5 Cibi da NON Mangiare per Dimagrire e da Evitare se si è a Dieta

5 Cibi da NON Mangiare per Dimagrire e da Evitare se si è a Dieta

Quando si segue una dieta ipocalorica atta a incrementare la perdita dei chilogrammi in eccesso si dovranno per forza di cose eliminare tutti quegli alimenti potenzialmente a rischio per la riuscita del regime alimentare stesso.

Ma quali sono i cibi da evitare durante una dieta ipocalorica? Alcuni cibi ricchi di zuccheri e grassi, le bibite gassate, le preparazioni industriali e gli snack spazzatura rientrano sicuramente nella categoria degli alimenti da evitare, allo stesso modo delle bevande alcoliche e degli eccessivi consumi di frutta e carboidrati.

Di recente però sono stati analizzati ben 5 alimenti in particolare che dovranno essere categoricamente banditi dalla tavola del soggetto a dieta, al fine di promuovere un più sano e veloce percorso di dimagrimento.

Dado Industriale

Il dado è fortemente sconsigliato, soprattutto in presenza di un regime alimentare ipocalorico, poiché alla basa della sua preparazione industriale si trova un alto dosaggio di grasso che può essere sia di origine animale che di origine vegetale, in grado di provocare anche possibili effetti collaterali. Il classico dado tanto pubblicizzato in televisione risulta essere tra i cibi più sintetici di lavorazione industriale, realizzato con ingredienti di pessima qualità.
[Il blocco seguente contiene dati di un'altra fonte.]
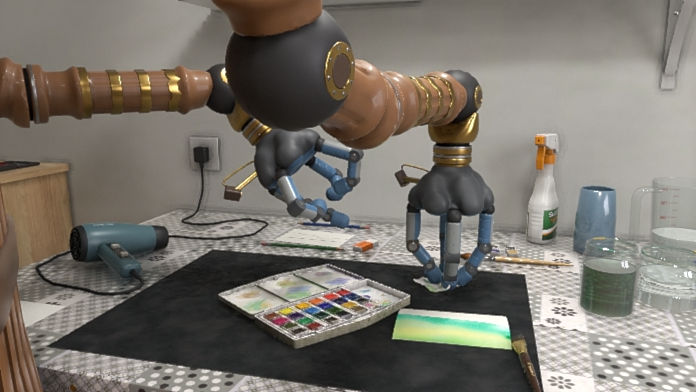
Il suo utilizzo favorisce un aumento di peso e un effetto ambientale ad alta riscontra per via delle tecniche impiegate nella sua lavorazione. L’utilizzo del dado è fortemente sconsigliato ai soggetti che soffrono di obesità.

Pane con Farina Raffinata Bianca

Le farine bianche si presentano generalmente private dei suoi nutrienti, favorendo un concreto aumento di peso, senza la presenza delle classiche fibre contenute invece nelle farine integrali. Le farine migliori da utilizzare durante un regime ipocalorico risultano quelle integrali, o alternative come farine di soia e legumi.

Insaccati

fatta eccezione per gli insaccati più magri, come la bresaola e il prosciutto di tacchino e pollo, il resto dei componenti viene lavorato con eccessive dosi di sale, nonché da carni prodotte dal riciclo degli scarti, con alte percentuali di nitriti e nitrati cancerogeni. Favoriscono dunque la ritenzione idrica e l’aumento del peso corporeo.

Sottilette

Le sottilette sono prodotte da una serie di formaggi misti non fermentati, con la presenza di 13 additivi differenti, sponsorizzate dalle reclame in modo ingannevole, in quanto scarse di nutrienti. Il  marchio delle sottilette Kraft era stato accusato pubblicamente di pubblicità ingannevole nel 1987, a causa di una presenza di latte e calcio relativamente scarsa, pubblicizzata invece dall’industria come alta e benefica.

Alcuni conservanti presenti all’interno delle sottilette sono stati giudicati a rischio per l’insorgere di alcune malattie cardiache, cancro e obesità, ma nonostante questo il prodotto continua ad essere pubblicizzato come salutare e ad essere presente in ogni supermercato a scala internazionale.

Zucchero Bianco

Il dottor William Coda è stato il primo a classificare gli utilizzi dello zucchero raffinato come fonte primaria delle insorgenze di alcune patologie, definendolo tra i veleni alimentari più potenti sull’organismo. Sull’utilizzo dello zucchero bianco esistono diverse diatribe in corso tra i vari filoni di pensiero medico. Al posto dello zucchero è invece preferibile consumare il dolcificante naturale della pianta Stevia.